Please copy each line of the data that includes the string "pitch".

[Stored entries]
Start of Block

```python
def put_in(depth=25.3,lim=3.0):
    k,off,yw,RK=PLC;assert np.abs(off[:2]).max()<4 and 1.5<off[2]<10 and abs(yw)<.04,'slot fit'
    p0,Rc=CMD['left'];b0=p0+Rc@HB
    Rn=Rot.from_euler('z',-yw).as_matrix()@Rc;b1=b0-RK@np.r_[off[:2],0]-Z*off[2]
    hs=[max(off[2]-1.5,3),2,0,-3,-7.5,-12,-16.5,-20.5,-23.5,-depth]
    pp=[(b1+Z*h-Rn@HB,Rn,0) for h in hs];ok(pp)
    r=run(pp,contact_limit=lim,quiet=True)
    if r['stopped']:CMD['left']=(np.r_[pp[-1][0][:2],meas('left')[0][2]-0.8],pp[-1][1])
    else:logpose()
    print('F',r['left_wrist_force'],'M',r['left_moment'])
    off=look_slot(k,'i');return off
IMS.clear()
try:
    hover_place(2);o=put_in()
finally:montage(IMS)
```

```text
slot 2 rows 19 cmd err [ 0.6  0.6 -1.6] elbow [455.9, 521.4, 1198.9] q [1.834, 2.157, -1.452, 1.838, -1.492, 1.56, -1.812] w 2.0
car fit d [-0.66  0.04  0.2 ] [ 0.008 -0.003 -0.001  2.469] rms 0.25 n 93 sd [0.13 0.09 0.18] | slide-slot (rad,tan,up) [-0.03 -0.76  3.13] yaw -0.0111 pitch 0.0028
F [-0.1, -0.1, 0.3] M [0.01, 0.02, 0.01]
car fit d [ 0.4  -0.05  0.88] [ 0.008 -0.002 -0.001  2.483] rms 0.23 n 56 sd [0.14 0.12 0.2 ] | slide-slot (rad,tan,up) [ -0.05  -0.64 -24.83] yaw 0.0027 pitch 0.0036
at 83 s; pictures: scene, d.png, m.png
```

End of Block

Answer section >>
car fit d [-0.66  0.04  0.2 ] [ 0.008 -0.003 -0.001  2.469] rms 0.25 n 93 sd [0.13 0.09 0.18] | slide-slot (rad,tan,up) [-0.03 -0.76  3.13] yaw -0.0111 pitch 0.0028
car fit d [ 0.4  -0.05  0.88] [ 0.008 -0.002 -0.001  2.483] rms 0.23 n 56 sd [0.14 0.12 0.2 ] | slide-slot (rad,tan,up) [ -0.05  -0.64 -24.83] yaw 0.0027 pitch 0.0036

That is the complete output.